La maison d’Abbas Kiarostami touchée par un bombardement à Téhéran
Le 24 mars, la maison du célèbre cinéaste iranien Abbas Kiarostami, située dans le quartier de Chizar à Téhéran, a été endommagée lors d’un raid aérien. Cette nouvelle tragique a été rapportée par son fils, Ahmad Kiarostami, sur les réseaux sociaux.
Un appel de détresse
Dans un message poignant publié sur Instagram, Ahmad Kiarostami a partagé l’angoisse de sa mère après le bombardement. Elle l’a appelé, la voix tremblante, pour lui confirmer qu’elle allait bien, mais il a appris le matin suivant que la maison de son père avait subi des dégâts. Ces mots traduisent non seulement une perte matérielle, mais aussi une profonde connexion émotionnelle au lieu qui a vu grandir le réalisateur.
Des souvenirs d’enfance
Ahmad, qui est également président de la Fondation Kiarostami, a évoqué son souvenir de l’enfance passée dans cette maison, qu’il a intégrée juste avant la Révolution islamique de 1979. Dans son message empathique, il a décrit ce lieu comme “le plus pacifique du monde”, un témoignage de l’esprit serein que Kiarostami a toujours voulu capturer dans son art.

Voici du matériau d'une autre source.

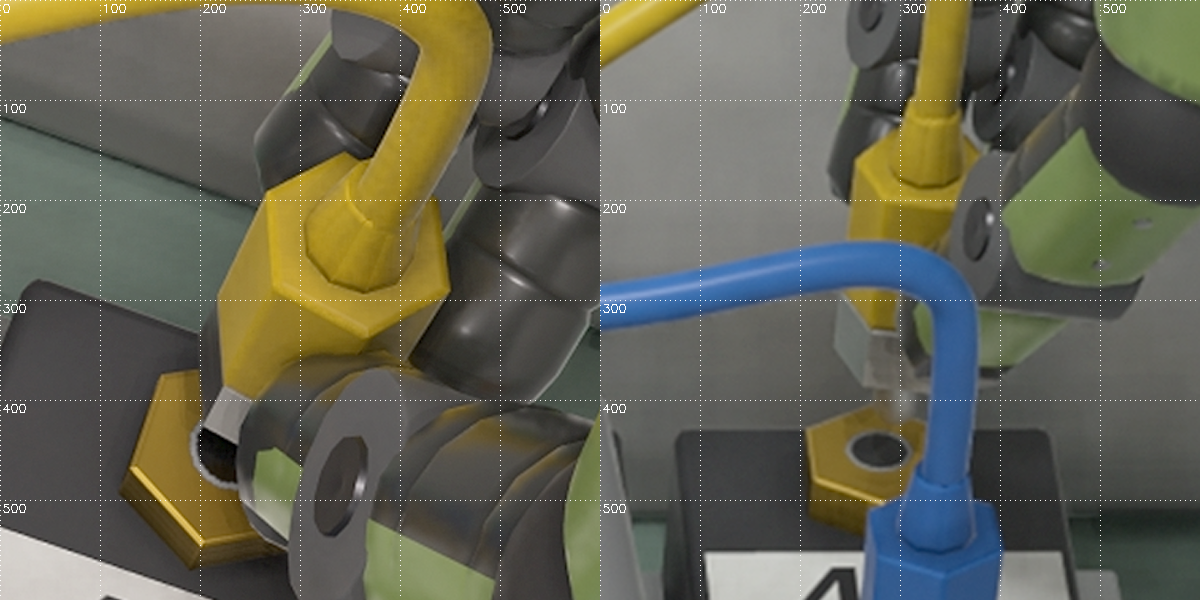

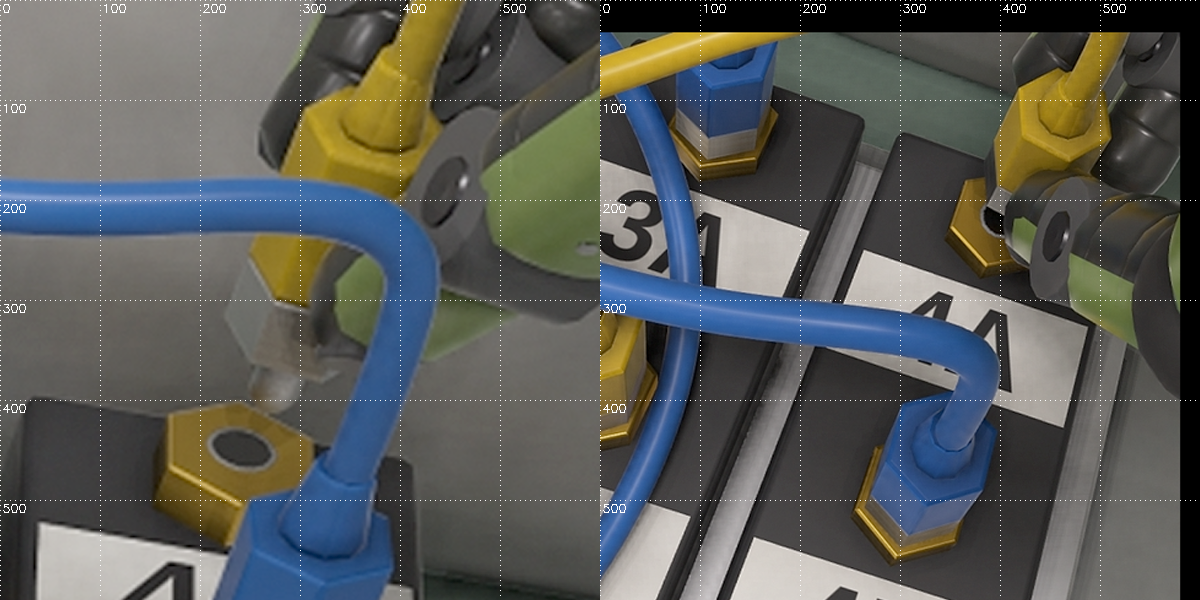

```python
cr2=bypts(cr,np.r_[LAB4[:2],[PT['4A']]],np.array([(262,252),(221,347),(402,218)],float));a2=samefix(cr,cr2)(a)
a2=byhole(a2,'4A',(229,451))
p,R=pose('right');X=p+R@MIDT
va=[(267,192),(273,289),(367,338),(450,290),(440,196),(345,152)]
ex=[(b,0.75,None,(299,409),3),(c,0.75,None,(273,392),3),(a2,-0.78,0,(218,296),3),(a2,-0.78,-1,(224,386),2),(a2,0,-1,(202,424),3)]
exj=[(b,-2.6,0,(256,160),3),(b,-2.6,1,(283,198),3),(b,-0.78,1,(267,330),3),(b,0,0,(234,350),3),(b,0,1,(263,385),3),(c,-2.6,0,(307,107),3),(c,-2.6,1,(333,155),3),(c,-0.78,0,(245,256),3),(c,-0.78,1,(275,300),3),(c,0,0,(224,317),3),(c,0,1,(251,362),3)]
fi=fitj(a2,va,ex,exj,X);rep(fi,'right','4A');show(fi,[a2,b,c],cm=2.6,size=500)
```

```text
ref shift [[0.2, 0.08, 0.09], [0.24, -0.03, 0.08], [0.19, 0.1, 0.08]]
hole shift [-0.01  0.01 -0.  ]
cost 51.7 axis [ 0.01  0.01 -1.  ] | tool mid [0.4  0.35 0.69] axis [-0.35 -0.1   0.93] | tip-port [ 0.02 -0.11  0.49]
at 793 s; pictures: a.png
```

L’impact du raid aérien sur la culture iranienne
Ce bombardement ne représente pas seulement une attaque sur des structures physiques, mais aussi une dévastation de l’héritage culturel. Kiarostami, né en 1940 à Téhéran, jouait un rôle crucial en tant que figure emblématique du cinéma iranien, apportant une visibilité au pays sur la scène internationale.
Un patrimoine cinématographique riche
Abbas Kiarostami a marqué l’histoire du cinéma mondial avec des œuvres acclamées telles que ‘Le goût de la cerise’, qui lui a valu la Palme d’Or à Cannes en 1997, et ‘Le vent nous emportera’, qui a reçu le Grand Prix du Jury à Venise en 1999. Son talent exceptionnel a ouvert la voie à de nouvelles générations de cinéastes iraniens.
Un homme engagé
Au-delà de sa carrière cinématographique, Kiarostami était un fervent défenseur de la liberté d’expression. Il a souvent dénoncé la répression culturelle en Iran et a pris la défense d’autres réalisateurs, comme Jafar Panahi, plaidant pour leur libération durant des festivals comme Cannes.
Conclusion : Un héritage à préserver
Les événements récents entourant la maison d’Abbas Kiarostami soulignent l’urgence de préserver non seulement les bâtiments, mais aussi l’héritage artistique et culturel que ces figures emblématiques incarnent. Le message d’Ahmad Kiarostami rappelle l’importance de ne pas oublier les erreurs du passé et de veiller à ce que ces tragédies ne se reproduisent pas. La mémoire de Kiarostami devra vivre à travers ses films et l’engagement culturel qu’il a laissé derrière lui.